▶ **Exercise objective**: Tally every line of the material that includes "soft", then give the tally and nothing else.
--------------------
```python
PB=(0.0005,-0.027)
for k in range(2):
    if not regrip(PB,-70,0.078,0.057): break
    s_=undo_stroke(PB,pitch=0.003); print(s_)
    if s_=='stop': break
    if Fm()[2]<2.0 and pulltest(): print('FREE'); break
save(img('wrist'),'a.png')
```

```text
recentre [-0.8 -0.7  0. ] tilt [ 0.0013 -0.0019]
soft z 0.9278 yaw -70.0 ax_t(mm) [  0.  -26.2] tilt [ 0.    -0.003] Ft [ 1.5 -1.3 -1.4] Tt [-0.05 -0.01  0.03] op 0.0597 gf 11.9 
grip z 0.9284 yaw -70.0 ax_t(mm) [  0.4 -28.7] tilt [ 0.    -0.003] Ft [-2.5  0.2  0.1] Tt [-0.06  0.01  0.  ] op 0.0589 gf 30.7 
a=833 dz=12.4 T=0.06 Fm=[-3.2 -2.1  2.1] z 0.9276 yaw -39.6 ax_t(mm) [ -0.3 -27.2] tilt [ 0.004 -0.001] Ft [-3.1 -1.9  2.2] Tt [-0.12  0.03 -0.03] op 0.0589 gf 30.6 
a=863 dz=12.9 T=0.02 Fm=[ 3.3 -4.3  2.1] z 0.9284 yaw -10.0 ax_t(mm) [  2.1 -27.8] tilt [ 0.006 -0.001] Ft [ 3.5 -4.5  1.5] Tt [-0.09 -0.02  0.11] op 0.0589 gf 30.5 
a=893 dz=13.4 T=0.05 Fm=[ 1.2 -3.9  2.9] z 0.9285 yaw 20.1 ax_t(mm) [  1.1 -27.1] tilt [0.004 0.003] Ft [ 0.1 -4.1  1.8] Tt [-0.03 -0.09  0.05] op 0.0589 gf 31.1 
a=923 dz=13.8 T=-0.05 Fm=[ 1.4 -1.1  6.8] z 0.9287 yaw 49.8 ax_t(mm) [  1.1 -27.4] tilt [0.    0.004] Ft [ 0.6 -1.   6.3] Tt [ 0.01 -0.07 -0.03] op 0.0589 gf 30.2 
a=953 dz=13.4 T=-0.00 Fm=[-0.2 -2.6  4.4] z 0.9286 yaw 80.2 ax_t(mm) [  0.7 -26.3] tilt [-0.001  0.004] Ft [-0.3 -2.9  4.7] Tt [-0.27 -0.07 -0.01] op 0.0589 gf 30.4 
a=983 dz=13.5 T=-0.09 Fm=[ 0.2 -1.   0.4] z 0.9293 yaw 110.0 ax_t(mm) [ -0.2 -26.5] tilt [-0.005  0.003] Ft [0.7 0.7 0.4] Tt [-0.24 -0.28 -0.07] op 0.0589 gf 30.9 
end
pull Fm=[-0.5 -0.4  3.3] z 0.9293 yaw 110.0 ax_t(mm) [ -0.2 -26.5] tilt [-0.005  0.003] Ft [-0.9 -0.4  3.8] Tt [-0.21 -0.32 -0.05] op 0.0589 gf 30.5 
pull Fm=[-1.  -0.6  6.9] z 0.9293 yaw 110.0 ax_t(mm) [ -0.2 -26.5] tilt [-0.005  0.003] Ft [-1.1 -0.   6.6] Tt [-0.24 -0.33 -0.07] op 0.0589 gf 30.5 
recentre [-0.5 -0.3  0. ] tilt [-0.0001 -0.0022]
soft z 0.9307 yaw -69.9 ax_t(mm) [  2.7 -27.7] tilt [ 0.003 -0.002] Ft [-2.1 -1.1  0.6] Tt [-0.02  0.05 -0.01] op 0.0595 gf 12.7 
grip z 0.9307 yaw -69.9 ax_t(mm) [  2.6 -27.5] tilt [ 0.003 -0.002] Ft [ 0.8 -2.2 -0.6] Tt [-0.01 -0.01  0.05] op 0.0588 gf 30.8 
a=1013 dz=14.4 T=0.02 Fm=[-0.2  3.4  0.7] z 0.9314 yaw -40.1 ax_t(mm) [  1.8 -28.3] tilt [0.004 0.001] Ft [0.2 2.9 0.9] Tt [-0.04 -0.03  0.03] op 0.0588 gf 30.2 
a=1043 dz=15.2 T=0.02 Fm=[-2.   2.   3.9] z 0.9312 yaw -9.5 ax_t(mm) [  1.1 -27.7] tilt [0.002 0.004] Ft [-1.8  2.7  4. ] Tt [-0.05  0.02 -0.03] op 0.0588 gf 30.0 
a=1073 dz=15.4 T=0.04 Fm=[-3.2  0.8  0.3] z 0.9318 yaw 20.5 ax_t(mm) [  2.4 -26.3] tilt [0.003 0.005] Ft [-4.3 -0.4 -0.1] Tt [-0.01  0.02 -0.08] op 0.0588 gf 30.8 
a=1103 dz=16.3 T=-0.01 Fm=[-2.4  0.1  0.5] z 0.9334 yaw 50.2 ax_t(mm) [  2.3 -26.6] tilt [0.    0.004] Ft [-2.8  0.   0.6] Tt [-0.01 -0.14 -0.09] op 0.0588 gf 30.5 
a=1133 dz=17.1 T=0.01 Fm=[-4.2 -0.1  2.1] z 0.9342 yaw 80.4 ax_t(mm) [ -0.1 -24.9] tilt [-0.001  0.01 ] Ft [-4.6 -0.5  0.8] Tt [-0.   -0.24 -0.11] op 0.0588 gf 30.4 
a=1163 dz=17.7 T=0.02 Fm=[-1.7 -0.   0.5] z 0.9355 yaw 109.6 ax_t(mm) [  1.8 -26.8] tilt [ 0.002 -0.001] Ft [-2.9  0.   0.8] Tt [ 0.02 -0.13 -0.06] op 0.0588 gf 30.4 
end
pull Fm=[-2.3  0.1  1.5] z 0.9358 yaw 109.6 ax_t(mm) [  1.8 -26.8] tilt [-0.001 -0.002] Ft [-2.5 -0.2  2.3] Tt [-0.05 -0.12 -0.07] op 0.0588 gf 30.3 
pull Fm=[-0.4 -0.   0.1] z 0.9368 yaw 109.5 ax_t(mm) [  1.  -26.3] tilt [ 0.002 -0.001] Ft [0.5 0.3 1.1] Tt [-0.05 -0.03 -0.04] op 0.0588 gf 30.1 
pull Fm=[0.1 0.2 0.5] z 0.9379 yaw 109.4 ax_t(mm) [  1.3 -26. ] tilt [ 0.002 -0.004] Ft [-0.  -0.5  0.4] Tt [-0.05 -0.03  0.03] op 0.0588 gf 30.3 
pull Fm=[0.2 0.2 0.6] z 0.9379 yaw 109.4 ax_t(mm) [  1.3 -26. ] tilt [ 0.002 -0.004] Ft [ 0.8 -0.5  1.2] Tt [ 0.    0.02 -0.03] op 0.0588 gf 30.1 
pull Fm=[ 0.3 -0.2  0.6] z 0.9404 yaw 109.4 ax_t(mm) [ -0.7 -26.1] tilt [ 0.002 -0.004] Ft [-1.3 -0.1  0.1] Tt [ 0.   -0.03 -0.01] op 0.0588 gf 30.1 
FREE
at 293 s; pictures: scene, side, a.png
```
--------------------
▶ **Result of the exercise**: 2